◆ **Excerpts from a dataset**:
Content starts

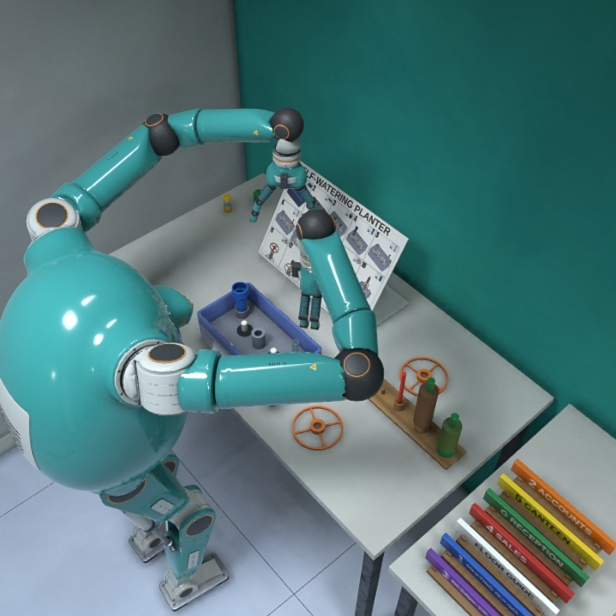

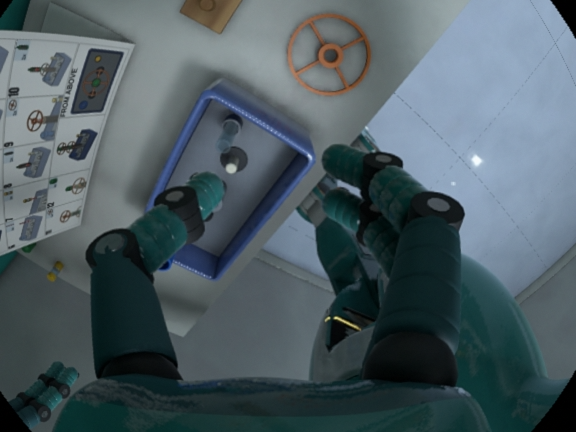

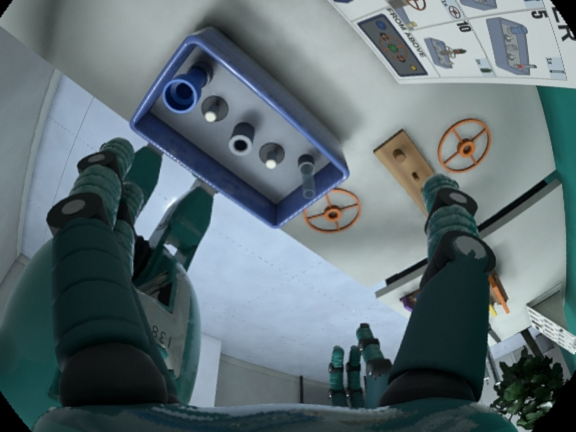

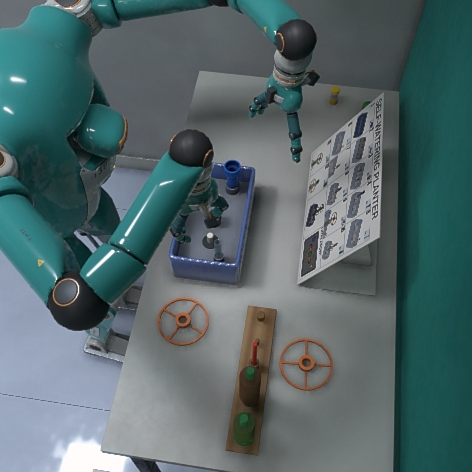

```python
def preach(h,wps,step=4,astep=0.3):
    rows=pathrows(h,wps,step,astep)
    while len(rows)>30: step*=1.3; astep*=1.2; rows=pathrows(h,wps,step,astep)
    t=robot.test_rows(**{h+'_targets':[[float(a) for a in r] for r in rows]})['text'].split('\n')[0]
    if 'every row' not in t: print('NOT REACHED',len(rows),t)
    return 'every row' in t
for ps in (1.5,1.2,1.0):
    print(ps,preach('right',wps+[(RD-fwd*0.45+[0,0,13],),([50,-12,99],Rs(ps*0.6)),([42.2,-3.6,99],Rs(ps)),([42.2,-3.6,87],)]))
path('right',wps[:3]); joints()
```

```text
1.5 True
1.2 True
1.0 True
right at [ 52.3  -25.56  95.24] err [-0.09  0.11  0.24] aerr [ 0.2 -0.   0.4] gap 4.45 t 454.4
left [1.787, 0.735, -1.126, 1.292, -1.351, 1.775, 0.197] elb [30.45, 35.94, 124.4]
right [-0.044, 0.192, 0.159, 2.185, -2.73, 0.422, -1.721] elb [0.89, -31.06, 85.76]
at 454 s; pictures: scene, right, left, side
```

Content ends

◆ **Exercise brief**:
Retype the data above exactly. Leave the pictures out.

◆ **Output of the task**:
```python
def preach(h,wps,step=4,astep=0.3):
    rows=pathrows(h,wps,step,astep)
    while len(rows)>30: step*=1.3; astep*=1.2; rows=pathrows(h,wps,step,astep)
    t=robot.test_rows(**{h+'_targets':[[float(a) for a in r] for r in rows]})['text'].split('\n')[0]
    if 'every row' not in t: print('NOT REACHED',len(rows),t)
    return 'every row' in t
for ps in (1.5,1.2,1.0):
    print(ps,preach('right',wps+[(RD-fwd*0.45+[0,0,13],),([50,-12,99],Rs(ps*0.6)),([42.2,-3.6,99],Rs(ps)),([42.2,-3.6,87],)]))
path('right',wps[:3]); joints()
```

```text
1.5 True
1.2 True
1.0 True
right at [ 52.3  -25.56  95.24] err [-0.09  0.11  0.24] aerr [ 0.2 -0.   0.4] gap 4.45 t 454.4
left [1.787, 0.735, -1.126, 1.292, -1.351, 1.775, 0.197] elb [30.45, 35.94, 124.4]
right [-0.044, 0.192, 0.159, 2.185, -2.73, 0.422, -1.721] elb [0.89, -31.06, 85.76]
at 454 s; pictures: scene, right, left, side
```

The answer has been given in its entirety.